The Cost of Redundancy
Expensive resources spent on computer grids are often wasted. An example from the financial industry teaches how repeated and redundant calculations can eat up all the computing power. Theta Proxy, a simple and yet generic solution, has the potential to save millions in server costs.
Nowadays much of the computation time is invested in recurring or similar tasks. May it be the reload button that you press twice just to make sure everything is loaded correctly. Or, may it be your reboot cycle that repeats day by day with exactly the same result. Whatever it is that your computer keeps you wait for, the task has probably been solved before. Why is it that computers redo things rather than remembering and updating previous results?
Imagine for a moment that you came home from your shopping tour and realized that you forgot to take one bag of milk. Would you go again and just take the milk, or would throw away all your shoppings and start again? If you happen to have a preference for the first solution, then you are probably not a programmer. Programmers, it seems, have a strong preference for the second choice.
In the early days of computer programming serious efforts have been spent on making computations fast and efficient. Standard algorithms were developed to perform common tasks from linear algebra, data analysis, the Fourier transformation and routings in various graph structures. These efforts have peaked in the 70′s. Even today many of the most efficient programs are written in Fortran 77, a language that was designed in 1977. Although new computer languages are permanently in the hype, the desire for fast algorithms is clearly in decay.
What does it take to make programs efficient?
First of all, the price for making algorithms fast is immense. While the task might be simple, efficiency is hard to achieve. Efficient algorithms have to keep track of intermediate results, predict whether they will be needed later and restore them when possible. Apparently, today’s programmers are too lazy to care. Just recompute everything and they are done.

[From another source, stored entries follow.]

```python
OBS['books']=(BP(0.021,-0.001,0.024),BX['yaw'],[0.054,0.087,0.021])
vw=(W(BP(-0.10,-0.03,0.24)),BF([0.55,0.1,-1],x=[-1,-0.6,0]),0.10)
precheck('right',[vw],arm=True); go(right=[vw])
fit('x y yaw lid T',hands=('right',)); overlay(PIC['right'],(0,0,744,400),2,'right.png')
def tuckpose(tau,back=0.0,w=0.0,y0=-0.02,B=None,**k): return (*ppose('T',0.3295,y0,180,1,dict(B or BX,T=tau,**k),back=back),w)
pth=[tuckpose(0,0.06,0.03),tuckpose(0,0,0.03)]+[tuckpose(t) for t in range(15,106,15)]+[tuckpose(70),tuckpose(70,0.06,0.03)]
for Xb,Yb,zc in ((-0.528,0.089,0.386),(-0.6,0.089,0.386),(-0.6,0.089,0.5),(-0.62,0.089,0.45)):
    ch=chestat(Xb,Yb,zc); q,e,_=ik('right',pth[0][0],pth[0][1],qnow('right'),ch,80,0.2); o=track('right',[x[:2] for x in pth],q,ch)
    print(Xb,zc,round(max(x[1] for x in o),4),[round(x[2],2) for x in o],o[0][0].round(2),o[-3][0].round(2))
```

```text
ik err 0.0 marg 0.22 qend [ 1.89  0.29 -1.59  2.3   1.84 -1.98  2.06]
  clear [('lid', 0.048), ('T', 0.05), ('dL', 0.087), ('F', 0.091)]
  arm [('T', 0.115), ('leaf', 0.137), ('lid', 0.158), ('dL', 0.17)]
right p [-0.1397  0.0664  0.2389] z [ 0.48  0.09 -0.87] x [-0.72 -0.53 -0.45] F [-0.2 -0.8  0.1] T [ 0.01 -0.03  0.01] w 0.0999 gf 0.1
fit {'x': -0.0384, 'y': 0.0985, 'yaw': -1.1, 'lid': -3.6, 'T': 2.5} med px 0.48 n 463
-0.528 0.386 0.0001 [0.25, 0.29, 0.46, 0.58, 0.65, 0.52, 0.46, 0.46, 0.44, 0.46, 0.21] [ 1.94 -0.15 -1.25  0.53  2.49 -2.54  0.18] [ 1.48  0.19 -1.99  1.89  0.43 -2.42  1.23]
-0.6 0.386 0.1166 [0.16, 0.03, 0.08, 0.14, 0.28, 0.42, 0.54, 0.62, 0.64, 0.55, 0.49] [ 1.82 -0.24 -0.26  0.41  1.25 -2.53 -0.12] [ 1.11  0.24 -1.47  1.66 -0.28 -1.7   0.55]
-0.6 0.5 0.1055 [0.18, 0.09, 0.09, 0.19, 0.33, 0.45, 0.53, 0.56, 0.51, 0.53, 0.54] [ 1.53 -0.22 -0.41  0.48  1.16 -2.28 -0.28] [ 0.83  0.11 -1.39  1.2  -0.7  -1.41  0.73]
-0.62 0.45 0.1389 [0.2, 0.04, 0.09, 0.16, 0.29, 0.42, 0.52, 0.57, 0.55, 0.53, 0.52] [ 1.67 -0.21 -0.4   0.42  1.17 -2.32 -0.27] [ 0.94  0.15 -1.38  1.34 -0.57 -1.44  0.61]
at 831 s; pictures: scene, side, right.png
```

The biggest efforts in the fight against redundant computation is currently concentrated on compiler optimization. Today’s compilers can detect algorithmic redundancies and provide a fix where coders were sloppy. In fact, they do an impressive job when it comes to the simplification of terms like f(a,b) * f(a,b). As long as the subterms f(a,b) occur within the same piece of code compilers can detect the duplicate requests and evaluate only once. However, as soon as this subterm repeats on a larger scope compilers would lack the creativity to store the result in a save place and retrieve it as needed.
There was one place where the costs of redundant computation could no longer be ignored: the internet. Since browsing the web became common place web servers are busy delivering more or less the same few pages to millions of visitors. To bring this problem down to a bearable level web proxies were put into place. Their task is simple: keeping track of what users want, predicting what they will reuse and balance the cost of storage against the probability of reuse.
Aren’t there more places where proxies can cut the redundancy in computation?
The answer is yes. The Thetaris company pulls the boundary one step further. Rather than just storing the results of individual requests, the Theta Proxy software utilizes machine learning techniques to predict the results of similar requests. What sounds scary at first has a very practical application that pays off in its most literal sense.
Financial institutions have an insatiable appetite for huge computation clusters. All this computation power is spent on reevaluating the institution’s assets under certain hypothetical market conditions. Again, most of that power is wasted in redundancy.
As it turns out financial valuation formulas are one of the easiest things to learn. Why? The answer lies in the mathematical foundation of the financial formulas. They are based on the solution of so called drift-diffusion equations. That means that their results are either trivial to compute or smooth. Hence, their solutions depend do not jump unexpectedly when input parameters have small approximation errors. This is an ideal playing field for the machine learning algorithm underlying the Theta Proxy.
A typical application for banks is written in the requirements of the Basel II directive. This directive demands banks to evaluate around 300000 potential scenarios for one typical investment type. With a single evaluation taking up to several seconds the potential for improvement is enormous.
Theta Proxy XL is a simple Excel plugin that accelerates the computational cost of Excel functions by a factor of up to 1000. What comes even more at a surprise using the plugin is essentially trivial: select the cell that computes slowly and press the training button. After training is finished the sheet recalculates in a fraction of its original time.
“The efficiency of this simple plugin is astonishing”, says Mauricio I. González Evans, a global solution provider for the financial industry, “With only a few clicks my desktop turned into a high performance wonder machine.”
What is coming next?
It is evident, that shorter innovation cycles and increased specialization in the software business has led to less efficient code. There simply is not enough time to develop efficient algorithms and when time is not the limiting factor the error rate is. Efficient code is always harder to debug and harder to verify.
Therefore we are only left with one choice: to come up with generic and widely applicable solutions that cut redundancies in a semi-automatic fashion. With the success stories from Thetaris speak for themselvels.. Certainly there are more industrial applications that can be found for Theta Proxy, the machine learning redundancy cutter.